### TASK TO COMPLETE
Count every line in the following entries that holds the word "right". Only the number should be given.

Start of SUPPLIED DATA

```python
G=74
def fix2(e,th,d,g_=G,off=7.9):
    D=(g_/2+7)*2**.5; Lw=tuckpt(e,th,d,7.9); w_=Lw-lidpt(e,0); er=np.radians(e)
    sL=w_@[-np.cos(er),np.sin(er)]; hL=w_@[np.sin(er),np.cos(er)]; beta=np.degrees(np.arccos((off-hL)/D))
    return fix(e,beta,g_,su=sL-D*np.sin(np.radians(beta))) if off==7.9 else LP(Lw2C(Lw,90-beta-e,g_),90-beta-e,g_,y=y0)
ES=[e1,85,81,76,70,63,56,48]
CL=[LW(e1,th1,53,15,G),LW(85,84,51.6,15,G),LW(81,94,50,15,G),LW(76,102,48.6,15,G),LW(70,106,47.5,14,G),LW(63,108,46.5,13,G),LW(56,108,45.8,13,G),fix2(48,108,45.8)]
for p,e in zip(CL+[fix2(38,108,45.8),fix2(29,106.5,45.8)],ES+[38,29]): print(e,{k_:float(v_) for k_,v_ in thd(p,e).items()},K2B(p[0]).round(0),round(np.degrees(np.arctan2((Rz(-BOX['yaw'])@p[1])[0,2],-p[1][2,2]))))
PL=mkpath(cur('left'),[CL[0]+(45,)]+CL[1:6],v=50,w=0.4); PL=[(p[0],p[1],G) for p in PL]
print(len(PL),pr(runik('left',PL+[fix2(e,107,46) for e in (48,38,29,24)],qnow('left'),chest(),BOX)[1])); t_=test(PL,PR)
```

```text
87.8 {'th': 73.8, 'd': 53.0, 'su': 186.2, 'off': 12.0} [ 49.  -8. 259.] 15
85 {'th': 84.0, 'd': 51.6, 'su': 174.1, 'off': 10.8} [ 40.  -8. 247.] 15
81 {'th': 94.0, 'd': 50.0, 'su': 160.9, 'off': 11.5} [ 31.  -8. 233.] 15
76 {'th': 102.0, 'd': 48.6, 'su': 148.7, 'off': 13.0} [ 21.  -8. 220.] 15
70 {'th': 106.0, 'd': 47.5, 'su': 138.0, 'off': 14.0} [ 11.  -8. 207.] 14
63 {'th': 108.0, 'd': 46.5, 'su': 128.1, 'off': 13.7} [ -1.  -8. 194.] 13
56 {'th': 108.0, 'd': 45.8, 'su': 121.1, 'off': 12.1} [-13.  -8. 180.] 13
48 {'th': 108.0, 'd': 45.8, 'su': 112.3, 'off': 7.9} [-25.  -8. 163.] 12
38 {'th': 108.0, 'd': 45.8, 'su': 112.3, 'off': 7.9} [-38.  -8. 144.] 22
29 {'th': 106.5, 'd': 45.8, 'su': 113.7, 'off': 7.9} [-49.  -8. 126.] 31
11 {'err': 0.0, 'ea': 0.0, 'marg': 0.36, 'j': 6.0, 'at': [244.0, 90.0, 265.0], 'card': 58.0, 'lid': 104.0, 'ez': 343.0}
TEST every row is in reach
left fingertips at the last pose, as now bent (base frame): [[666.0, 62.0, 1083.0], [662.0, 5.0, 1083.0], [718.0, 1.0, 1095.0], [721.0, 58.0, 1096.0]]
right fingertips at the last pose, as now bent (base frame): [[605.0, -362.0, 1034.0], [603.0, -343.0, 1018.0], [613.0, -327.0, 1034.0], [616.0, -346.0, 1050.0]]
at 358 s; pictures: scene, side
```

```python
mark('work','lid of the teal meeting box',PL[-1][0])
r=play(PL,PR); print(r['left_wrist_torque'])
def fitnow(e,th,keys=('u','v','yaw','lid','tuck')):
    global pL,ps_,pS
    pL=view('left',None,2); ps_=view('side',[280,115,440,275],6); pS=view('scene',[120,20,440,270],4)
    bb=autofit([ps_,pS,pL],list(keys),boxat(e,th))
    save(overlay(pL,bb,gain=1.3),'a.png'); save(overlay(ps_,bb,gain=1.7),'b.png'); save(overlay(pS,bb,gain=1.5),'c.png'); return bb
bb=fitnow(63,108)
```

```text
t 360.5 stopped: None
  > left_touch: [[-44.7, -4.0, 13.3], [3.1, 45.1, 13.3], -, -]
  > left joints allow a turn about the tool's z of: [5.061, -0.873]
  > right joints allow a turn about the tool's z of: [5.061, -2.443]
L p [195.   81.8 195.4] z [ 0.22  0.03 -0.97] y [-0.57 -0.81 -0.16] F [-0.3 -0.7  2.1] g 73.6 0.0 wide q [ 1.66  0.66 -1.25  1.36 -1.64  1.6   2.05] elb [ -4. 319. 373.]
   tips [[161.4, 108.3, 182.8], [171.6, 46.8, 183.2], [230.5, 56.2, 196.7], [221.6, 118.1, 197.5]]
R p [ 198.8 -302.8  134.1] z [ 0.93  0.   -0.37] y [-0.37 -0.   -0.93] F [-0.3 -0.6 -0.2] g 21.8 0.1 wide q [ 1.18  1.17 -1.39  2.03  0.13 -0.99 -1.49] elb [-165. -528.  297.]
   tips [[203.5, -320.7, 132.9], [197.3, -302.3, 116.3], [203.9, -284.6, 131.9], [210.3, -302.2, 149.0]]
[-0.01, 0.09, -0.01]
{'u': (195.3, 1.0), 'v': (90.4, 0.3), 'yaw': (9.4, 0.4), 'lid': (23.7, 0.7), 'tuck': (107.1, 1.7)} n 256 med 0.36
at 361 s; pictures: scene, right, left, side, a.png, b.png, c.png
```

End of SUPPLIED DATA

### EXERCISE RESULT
3